The following text by Andy Fogle is an excerpt from his contribution to “Teacher to Teacher: How Has Your Own Work as a Writer Helped You as an English Teacher?” from the January 2009 issue of English Journal.
My status as a poet and book critic has certainly led to an assortment of classroom experiences: workshops, discussions of my poems, a behind-the-scenes look at the evolution of one of my book reviews, a project where students submit to publications outside our community, anecdotes about writers I have been lucky enough to know, and applying writers’ statements on craft to what we’ve read.
But those are all little day-to-day issues; what has really mattered has to do with philosophy and attitude.
Most importantly, my writing life has given me the confidence to challenge and extend notions of what student writing is allowed to be and do.
My students complete an independent writing project each semester: There is a sequence of parts to the project, but the form and content are up to the student, as is the pacing and schedule (except for the final draft).
My challenge to them is: You have no other choice but to be a writer of some kind, but you may be a writer of any kind. What choice do you make?
In all kinds of other assignments, from argument to autobiography to research to literary response, I let—often insist—students use “I”; I allow purposeful one-sentence paragraphs and sentence fragments; I push them to include quotations from friends and family.

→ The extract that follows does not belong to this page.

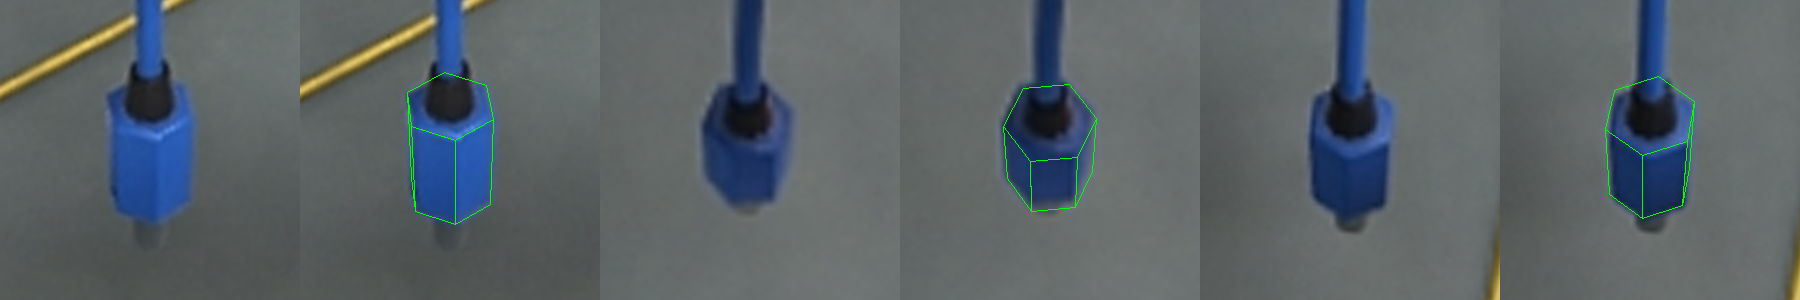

And in terms of preparation for state tests, I do just a bit more than the required minimum because I know if I have students reading and writing regularly, widely, and authentically, then the only real challenge they’ll have with the state’s demands is the fact that those demands are at best counterproductive, at worst ignorant. The writing itself will be far beneath them.
When they’re done with those silly hoops, they can get back to their real work. And so can I.